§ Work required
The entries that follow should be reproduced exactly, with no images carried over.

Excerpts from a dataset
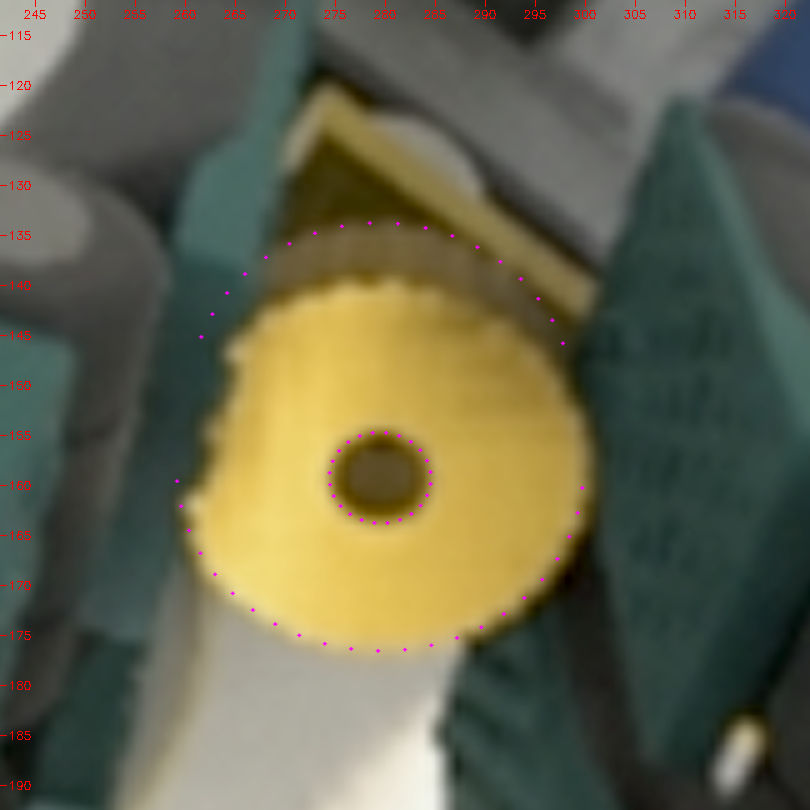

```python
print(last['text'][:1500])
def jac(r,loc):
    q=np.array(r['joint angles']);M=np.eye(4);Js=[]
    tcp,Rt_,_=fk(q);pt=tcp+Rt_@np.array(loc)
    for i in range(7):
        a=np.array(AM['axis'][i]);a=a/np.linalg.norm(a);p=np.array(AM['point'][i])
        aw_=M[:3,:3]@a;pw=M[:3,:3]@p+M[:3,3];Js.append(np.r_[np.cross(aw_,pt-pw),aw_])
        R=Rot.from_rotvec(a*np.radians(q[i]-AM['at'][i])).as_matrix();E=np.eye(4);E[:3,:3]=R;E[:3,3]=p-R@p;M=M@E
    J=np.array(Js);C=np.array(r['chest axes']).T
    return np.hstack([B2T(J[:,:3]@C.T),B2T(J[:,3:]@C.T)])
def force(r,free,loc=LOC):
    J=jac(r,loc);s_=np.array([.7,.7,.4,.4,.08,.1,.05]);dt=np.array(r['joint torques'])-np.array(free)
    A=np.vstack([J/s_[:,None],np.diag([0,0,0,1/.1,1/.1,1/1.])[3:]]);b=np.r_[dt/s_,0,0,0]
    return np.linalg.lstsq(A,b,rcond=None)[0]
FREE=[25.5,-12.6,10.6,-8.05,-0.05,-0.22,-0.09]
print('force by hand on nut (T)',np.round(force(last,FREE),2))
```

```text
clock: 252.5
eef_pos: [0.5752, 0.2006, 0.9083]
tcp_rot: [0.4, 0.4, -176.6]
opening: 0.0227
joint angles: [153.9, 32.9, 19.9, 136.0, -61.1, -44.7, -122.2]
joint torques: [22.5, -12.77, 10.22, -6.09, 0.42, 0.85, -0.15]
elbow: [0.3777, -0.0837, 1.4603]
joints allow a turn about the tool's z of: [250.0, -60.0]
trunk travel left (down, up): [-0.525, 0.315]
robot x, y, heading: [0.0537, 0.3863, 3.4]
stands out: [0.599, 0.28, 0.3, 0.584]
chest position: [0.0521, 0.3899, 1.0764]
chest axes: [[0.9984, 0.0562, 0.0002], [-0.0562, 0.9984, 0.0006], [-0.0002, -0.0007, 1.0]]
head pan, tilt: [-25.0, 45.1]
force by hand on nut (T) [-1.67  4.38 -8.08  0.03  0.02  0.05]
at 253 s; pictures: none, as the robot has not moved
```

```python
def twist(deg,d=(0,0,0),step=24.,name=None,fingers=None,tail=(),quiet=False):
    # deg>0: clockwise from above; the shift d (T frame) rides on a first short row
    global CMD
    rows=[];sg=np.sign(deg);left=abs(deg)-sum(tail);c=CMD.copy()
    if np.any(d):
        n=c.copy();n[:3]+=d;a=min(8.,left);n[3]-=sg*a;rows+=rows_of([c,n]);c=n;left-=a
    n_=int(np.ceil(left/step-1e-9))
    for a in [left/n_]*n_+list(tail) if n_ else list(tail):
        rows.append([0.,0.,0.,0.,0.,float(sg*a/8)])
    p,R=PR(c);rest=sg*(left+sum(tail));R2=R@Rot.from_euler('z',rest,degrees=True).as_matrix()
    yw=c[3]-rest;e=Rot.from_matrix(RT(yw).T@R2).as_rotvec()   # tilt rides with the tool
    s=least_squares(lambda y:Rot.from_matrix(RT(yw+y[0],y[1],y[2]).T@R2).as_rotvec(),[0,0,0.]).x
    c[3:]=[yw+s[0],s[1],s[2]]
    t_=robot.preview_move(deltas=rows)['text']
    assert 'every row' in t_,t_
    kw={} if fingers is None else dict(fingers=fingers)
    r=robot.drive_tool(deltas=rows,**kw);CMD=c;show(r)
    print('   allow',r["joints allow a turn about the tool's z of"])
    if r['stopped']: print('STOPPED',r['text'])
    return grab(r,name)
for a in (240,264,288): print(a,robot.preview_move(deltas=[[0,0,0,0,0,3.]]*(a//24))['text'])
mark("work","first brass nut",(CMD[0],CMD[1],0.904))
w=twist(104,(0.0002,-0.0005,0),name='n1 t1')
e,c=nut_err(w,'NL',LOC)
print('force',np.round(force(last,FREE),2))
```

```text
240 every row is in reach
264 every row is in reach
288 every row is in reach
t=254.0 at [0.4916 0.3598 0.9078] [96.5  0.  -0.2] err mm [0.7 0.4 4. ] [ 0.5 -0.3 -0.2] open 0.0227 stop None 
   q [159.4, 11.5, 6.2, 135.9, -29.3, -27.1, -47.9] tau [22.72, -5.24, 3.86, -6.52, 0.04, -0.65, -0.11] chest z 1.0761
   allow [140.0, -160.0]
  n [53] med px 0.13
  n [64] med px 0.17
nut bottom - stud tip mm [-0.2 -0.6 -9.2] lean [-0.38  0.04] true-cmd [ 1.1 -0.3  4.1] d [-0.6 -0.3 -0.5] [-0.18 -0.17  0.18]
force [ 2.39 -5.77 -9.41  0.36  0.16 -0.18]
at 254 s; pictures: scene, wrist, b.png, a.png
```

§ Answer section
```python
print(last['text'][:1500])
def jac(r,loc):
    q=np.array(r['joint angles']);M=np.eye(4);Js=[]
    tcp,Rt_,_=fk(q);pt=tcp+Rt_@np.array(loc)
    for i in range(7):
        a=np.array(AM['axis'][i]);a=a/np.linalg.norm(a);p=np.array(AM['point'][i])
        aw_=M[:3,:3]@a;pw=M[:3,:3]@p+M[:3,3];Js.append(np.r_[np.cross(aw_,pt-pw),aw_])
        R=Rot.from_rotvec(a*np.radians(q[i]-AM['at'][i])).as_matrix();E=np.eye(4);E[:3,:3]=R;E[:3,3]=p-R@p;M=M@E
    J=np.array(Js);C=np.array(r['chest axes']).T
    return np.hstack([B2T(J[:,:3]@C.T),B2T(J[:,3:]@C.T)])
def force(r,free,loc=LOC):
    J=jac(r,loc);s_=np.array([.7,.7,.4,.4,.08,.1,.05]);dt=np.array(r['joint torques'])-np.array(free)
    A=np.vstack([J/s_[:,None],np.diag([0,0,0,1/.1,1/.1,1/1.])[3:]]);b=np.r_[dt/s_,0,0,0]
    return np.linalg.lstsq(A,b,rcond=None)[0]
FREE=[25.5,-12.6,10.6,-8.05,-0.05,-0.22,-0.09]
print('force by hand on nut (T)',np.round(force(last,FREE),2))
```

```text
clock: 252.5
eef_pos: [0.5752, 0.2006, 0.9083]
tcp_rot: [0.4, 0.4, -176.6]
opening: 0.0227
joint angles: [153.9, 32.9, 19.9, 136.0, -61.1, -44.7, -122.2]
joint torques: [22.5, -12.77, 10.22, -6.09, 0.42, 0.85, -0.15]
elbow: [0.3777, -0.0837, 1.4603]
joints allow a turn about the tool's z of: [250.0, -60.0]
trunk travel left (down, up): [-0.525, 0.315]
robot x, y, heading: [0.0537, 0.3863, 3.4]
stands out: [0.599, 0.28, 0.3, 0.584]
chest position: [0.0521, 0.3899, 1.0764]
chest axes: [[0.9984, 0.0562, 0.0002], [-0.0562, 0.9984, 0.0006], [-0.0002, -0.0007, 1.0]]
head pan, tilt: [-25.0, 45.1]
force by hand on nut (T) [-1.67  4.38 -8.08  0.03  0.02  0.05]
at 253 s; pictures: none, as the robot has not moved
```

```python
def twist(deg,d=(0,0,0),step=24.,name=None,fingers=None,tail=(),quiet=False):
    # deg>0: clockwise from above; the shift d (T frame) rides on a first short row
    global CMD
    rows=[];sg=np.sign(deg);left=abs(deg)-sum(tail);c=CMD.copy()
    if np.any(d):
        n=c.copy();n[:3]+=d;a=min(8.,left);n[3]-=sg*a;rows+=rows_of([c,n]);c=n;left-=a
    n_=int(np.ceil(left/step-1e-9))
    for a in [left/n_]*n_+list(tail) if n_ else list(tail):
        rows.append([0.,0.,0.,0.,0.,float(sg*a/8)])
    p,R=PR(c);rest=sg*(left+sum(tail));R2=R@Rot.from_euler('z',rest,degrees=True).as_matrix()
    yw=c[3]-rest;e=Rot.from_matrix(RT(yw).T@R2).as_rotvec()   # tilt rides with the tool
    s=least_squares(lambda y:Rot.from_matrix(RT(yw+y[0],y[1],y[2]).T@R2).as_rotvec(),[0,0,0.]).x
    c[3:]=[yw+s[0],s[1],s[2]]
    t_=robot.preview_move(deltas=rows)['text']
    assert 'every row' in t_,t_
    kw={} if fingers is None else dict(fingers=fingers)
    r=robot.drive_tool(deltas=rows,**kw);CMD=c;show(r)
    print('   allow',r["joints allow a turn about the tool's z of"])
    if r['stopped']: print('STOPPED',r['text'])
    return grab(r,name)
for a in (240,264,288): print(a,robot.preview_move(deltas=[[0,0,0,0,0,3.]]*(a//24))['text'])
mark("work","first brass nut",(CMD[0],CMD[1],0.904))
w=twist(104,(0.0002,-0.0005,0),name='n1 t1')
e,c=nut_err(w,'NL',LOC)
print('force',np.round(force(last,FREE),2))
```

```text
240 every row is in reach
264 every row is in reach
288 every row is in reach
t=254.0 at [0.4916 0.3598 0.9078] [96.5  0.  -0.2] err mm [0.7 0.4 4. ] [ 0.5 -0.3 -0.2] open 0.0227 stop None 
   q [159.4, 11.5, 6.2, 135.9, -29.3, -27.1, -47.9] tau [22.72, -5.24, 3.86, -6.52, 0.04, -0.65, -0.11] chest z 1.0761
   allow [140.0, -160.0]
  n [53] med px 0.13
  n [64] med px 0.17
nut bottom - stud tip mm [-0.2 -0.6 -9.2] lean [-0.38  0.04] true-cmd [ 1.1 -0.3  4.1] d [-0.6 -0.3 -0.5] [-0.18 -0.17  0.18]
force [ 2.39 -5.77 -9.41  0.36  0.16 -0.18]
at 254 s; pictures: scene, wrist, b.png, a.png
```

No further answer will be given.